ArcelorMittal, the world largest steel producer, reported gains in the first half of 2010 but would not say if those gains mean the plant in Georgetown will be reopening soon.
The company was able to meet its $3 billion cost-savings goal for the year in the first six months. Iron ore production increased 34 percent and crude steel production increased 54 percent compared to the first half of 2009.
But James Sanderson, president of the Local 7898 United Steel Workers Union, said that because those numbers are worldwide, they may not have a direct impact on Georgetown. “We’re just going to have to wait and see,” he said.
An ArcelorMittal spokeswoman said, “ArcelorMittal and the United Steelworkers will continue dialogue about the market and a potential reopening of the Georgetown facility.” The mill shut down a year ago because of a lack of orders.
BP lawsuits may come to Charleston
Georgetown lawyer Ed Bell, who represents several Grand Strand businesses and individuals in class action lawsuits against BP, wants the cases against the company and its subsidiaries to be heard in Charleston.
Last week, Bell was one of 23 lawyers who presented recommendations to a judicial panel charged with deciding where hundreds of cases filed against BP in the wake of the oil spill will be heard.

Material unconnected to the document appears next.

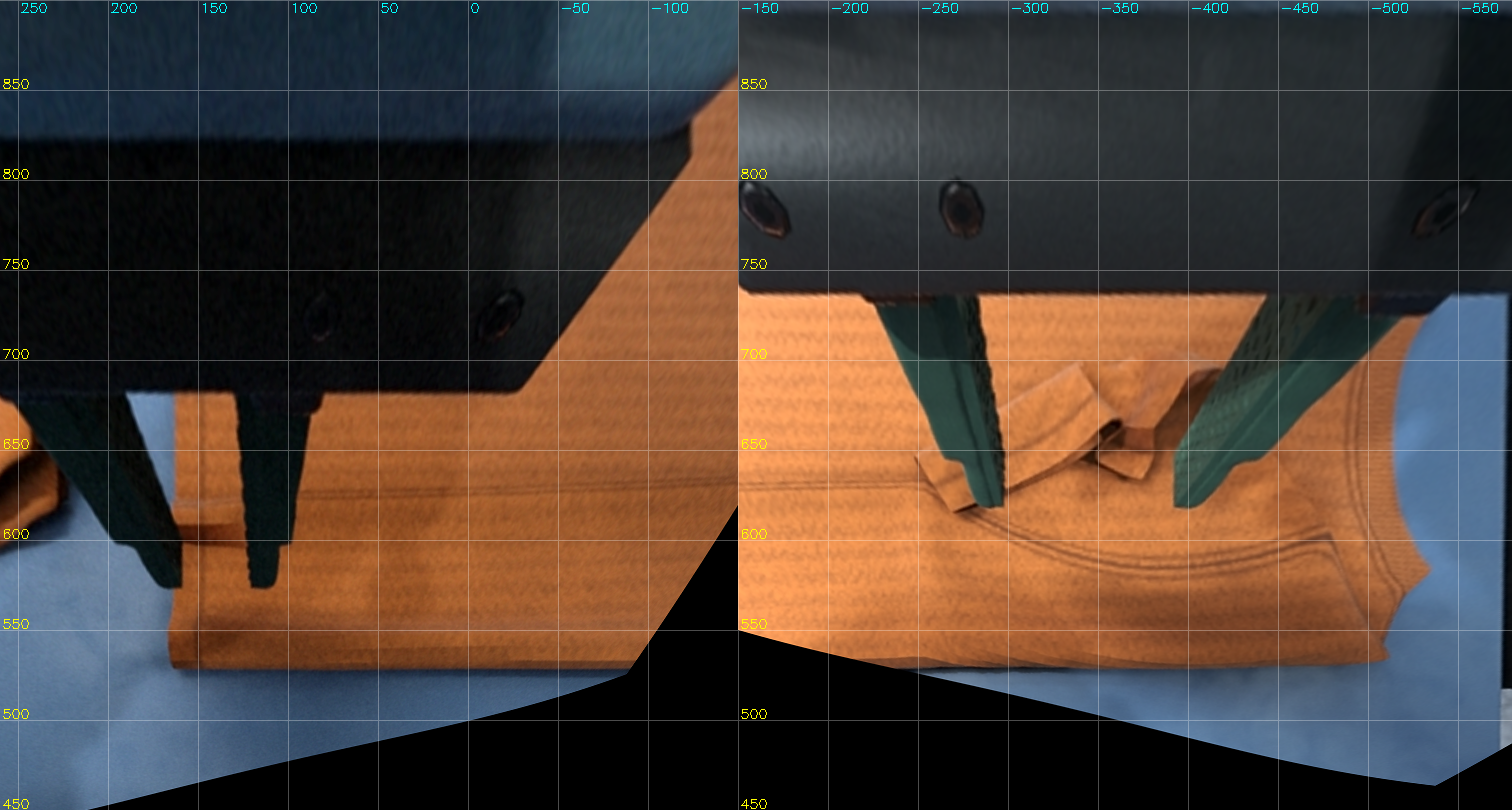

More than 100 lawyers attended the hearing of the seven-member U.S. Judicial Panel on Multidistrict Litigation in Boise, Idaho, and those that spoke offered up suggestions of where the cases should be tried and which judge should oversee the more than 300 cases that have been filed against BP and its subcontractors on the Deepwater Horizon.
Bell, the lead lawyer on several class action lawsuits filed on behalf of business owners and individuals along the Grand Strand and a partner at the Bell Legal Group, was one of only 23 attorneys who spoke to the panel.

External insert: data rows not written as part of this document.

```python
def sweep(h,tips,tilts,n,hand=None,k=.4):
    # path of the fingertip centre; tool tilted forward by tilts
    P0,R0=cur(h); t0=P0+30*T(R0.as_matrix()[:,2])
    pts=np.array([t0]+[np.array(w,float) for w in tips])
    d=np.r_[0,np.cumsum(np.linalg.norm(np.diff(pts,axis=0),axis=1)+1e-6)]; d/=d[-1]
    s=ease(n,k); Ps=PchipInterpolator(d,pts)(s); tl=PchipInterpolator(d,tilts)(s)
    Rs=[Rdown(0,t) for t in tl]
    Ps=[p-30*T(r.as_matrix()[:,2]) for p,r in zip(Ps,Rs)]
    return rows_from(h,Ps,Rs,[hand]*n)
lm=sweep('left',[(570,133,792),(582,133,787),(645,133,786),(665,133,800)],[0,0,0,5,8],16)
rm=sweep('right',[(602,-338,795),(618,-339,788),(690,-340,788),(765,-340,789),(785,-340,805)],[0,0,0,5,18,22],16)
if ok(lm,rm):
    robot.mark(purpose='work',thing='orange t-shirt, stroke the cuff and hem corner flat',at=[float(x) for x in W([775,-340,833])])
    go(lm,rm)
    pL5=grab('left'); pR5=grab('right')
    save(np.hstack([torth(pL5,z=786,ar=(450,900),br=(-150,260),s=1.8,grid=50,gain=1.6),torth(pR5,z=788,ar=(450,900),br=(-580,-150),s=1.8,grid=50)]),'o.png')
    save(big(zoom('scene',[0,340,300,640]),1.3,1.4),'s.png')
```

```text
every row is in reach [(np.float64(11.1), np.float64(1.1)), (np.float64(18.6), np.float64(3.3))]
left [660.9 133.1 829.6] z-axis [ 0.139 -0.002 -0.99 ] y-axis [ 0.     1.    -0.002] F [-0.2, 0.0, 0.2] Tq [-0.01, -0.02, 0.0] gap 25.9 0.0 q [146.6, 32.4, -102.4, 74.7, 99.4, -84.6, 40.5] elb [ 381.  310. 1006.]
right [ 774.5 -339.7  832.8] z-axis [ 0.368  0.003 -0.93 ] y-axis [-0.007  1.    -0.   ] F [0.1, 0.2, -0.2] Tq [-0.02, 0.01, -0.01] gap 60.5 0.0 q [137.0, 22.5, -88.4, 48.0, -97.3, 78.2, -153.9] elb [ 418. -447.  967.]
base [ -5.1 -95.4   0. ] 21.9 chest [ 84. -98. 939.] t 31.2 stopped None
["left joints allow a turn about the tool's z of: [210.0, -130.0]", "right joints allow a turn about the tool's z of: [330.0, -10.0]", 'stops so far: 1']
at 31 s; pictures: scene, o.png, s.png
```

Bell told them that the district court in Charleston would be the best venue for the trial.
“His reason behind that was that we need a neutral setting for the litigation,” said Aaron Jophlin, also a lawyer with the Bell Legal Group who accompanied Bell to Idaho.

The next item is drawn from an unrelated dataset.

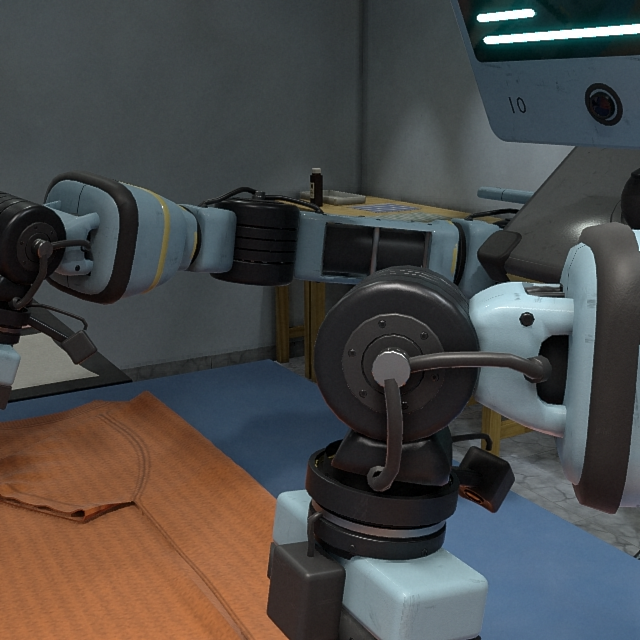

The other potential sites recommended included Houston and New Orleans, but Bell said that in both those areas people have strong emotional ties to the oil industry and the spill so it would be more difficult to have a neutral environment, Jophlin said.
The panel should decide where the cases are heard in the coming weeks.
The three lawsuits filed on behalf of local property owners and restaurants that say the oil from the spill is threatening South Carolina’s beaches, fishing habitats and business interests, are on hold until a trial location is established.